The Ant Hill Advantage


So for the last two weeks both Janine and I have been off on separate field adventures. This is not uncommon for geologists in the summer. School ends and we dash off for locations with rocks we cannot get at home. I plan on doing a longer post on the cool things I observed about the insides of old eroded volcanoes soon, but not just yet as the travels are not done!

Ant hill made up of volcanic minerals from the Hopi Buttes Volcanic Field, Navajo Nation, AZ, USA.
I did want to share a fun factoid about how ants help geologists when searching for specific rock types by using some examples from my recent field work. Whether or not you had an ant farm as a kid, its pretty easy to imagine the process involved in building an ant colony. The ants excavate tunnels underground and move the material from their tunnels to the surface. This material, moved grain by grain, adds up and can form a hill. As the ant colony gets larger, they bring up material from deeper underground. This helps geologists because it brings minerals to the surface that may be just out of sight. Because we live on a planet with weather (yay atmosphere!) and liquid water, the surface is constantly changing. The ants kindly bring up minerals and rocks that were buried by soil, wind blown dust, or plants and let geologists know where to look.

For example, in the Hopi Buttes Volcanic Field in the Navajo Nation, AZ, USA the deposits contain a lot of pyroxene. The old volcano insides (dikes, diatremes, etc.) stick up as obvious buttes, but the edges of these rocks are worn down and this makes it hard to figure out just how big the volcanic plumbing system was.
Buttes of black volcanic rock surrounded by red sand and siltstones of the Chinle Formation in the Hopi Buttes Volcanic Field.

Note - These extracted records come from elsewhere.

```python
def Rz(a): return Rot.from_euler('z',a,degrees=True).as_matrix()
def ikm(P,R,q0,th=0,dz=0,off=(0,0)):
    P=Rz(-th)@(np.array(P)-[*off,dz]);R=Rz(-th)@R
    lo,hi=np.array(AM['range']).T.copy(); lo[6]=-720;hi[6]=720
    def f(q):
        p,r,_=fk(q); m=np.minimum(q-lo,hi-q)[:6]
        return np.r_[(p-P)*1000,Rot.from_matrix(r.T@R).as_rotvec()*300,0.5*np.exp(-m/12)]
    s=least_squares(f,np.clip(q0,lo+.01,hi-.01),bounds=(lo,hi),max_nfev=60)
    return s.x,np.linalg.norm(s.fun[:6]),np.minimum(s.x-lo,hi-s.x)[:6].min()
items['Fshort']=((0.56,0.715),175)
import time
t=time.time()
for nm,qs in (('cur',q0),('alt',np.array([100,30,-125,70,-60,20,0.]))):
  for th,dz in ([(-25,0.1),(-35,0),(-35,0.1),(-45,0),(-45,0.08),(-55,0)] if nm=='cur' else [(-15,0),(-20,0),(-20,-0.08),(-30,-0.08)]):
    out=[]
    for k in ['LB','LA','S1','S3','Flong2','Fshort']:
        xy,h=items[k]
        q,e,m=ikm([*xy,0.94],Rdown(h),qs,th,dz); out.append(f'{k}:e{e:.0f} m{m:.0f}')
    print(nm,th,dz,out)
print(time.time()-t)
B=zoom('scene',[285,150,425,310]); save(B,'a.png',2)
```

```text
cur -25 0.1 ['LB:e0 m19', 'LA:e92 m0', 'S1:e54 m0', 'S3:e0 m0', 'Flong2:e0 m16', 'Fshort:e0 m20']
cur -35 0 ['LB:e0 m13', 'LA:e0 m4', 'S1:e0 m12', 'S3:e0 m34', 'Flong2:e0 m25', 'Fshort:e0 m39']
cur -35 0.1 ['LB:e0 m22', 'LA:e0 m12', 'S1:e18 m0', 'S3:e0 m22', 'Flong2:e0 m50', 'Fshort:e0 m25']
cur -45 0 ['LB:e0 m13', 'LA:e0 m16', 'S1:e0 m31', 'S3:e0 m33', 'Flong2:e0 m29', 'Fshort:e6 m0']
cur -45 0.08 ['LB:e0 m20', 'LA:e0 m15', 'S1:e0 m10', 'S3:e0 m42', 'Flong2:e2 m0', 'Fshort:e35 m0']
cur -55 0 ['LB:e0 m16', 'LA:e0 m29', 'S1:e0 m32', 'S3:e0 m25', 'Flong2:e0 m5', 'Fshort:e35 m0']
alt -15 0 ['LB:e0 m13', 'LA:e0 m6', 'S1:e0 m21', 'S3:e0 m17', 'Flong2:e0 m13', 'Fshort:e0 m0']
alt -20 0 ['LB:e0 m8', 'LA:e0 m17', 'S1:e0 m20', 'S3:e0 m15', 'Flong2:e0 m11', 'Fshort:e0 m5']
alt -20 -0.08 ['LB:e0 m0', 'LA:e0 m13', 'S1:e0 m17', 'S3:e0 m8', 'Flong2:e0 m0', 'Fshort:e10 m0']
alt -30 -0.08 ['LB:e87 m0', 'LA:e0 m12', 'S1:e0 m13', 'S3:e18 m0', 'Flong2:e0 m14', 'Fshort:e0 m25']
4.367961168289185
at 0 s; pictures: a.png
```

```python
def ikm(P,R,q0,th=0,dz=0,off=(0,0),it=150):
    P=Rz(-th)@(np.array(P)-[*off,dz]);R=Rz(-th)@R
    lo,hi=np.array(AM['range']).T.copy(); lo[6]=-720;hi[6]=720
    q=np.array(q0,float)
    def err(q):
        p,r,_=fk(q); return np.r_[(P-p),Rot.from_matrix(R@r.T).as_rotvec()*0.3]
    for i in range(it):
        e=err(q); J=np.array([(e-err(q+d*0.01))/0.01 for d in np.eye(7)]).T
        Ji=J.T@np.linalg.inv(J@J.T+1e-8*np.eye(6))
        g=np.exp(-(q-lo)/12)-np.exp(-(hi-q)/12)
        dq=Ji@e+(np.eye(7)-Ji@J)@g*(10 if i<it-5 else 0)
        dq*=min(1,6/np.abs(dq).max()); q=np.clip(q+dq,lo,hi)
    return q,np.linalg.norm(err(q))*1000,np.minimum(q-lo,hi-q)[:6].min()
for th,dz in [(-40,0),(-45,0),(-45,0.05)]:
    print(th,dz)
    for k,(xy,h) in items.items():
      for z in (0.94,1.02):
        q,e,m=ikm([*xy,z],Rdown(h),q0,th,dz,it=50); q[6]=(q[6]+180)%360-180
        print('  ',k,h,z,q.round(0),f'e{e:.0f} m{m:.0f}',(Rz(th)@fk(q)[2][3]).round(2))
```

To figure out where the contact between volcanic deposits and the old host rock is (in this case, sandstones and siltstones) we could use the ant hills to get a better idea of what rock was below us even in flat areas. If the hills were shiny and black, they were digging in the volcanic rocks! If they were red or pink, those were host rocks. We still dig holes to check, but they give us a head start.
Concentration of pyroxene crystals and small pieces of lava in an ant hill.

Another example was from the Dotsero Maar in Colorado, USA. We were tracking the ash deposits from the eruption (possibly as young as 5,000 years ago, making it the youngest eruption in Colorado). Ash quickly turns to soil and gets covered in plants and other debris. To check the location and thickness of the ash we needed to dig lots of holes. Kindly, ants brought up lapilli (pebble sized pieces of scoria) in areas where there were ash deposits and helped us to know where to dig. As digging in 100 F heat is hard work, we appreciated any advantage we could get.

Digging for ash deposits. We could use the ant hills full of lapilli to know we were in a good spot.

There is actually a long history of geologists using ant hills to find minerals when prospecting. And even one case where other prospectors were known to plant minerals to trick their competitors into following false trails! If you want to read a neat book about prospecting, with proper credit to ants, I suggest Barren Lands which is a good way to learn about kimberlites and diamond mining.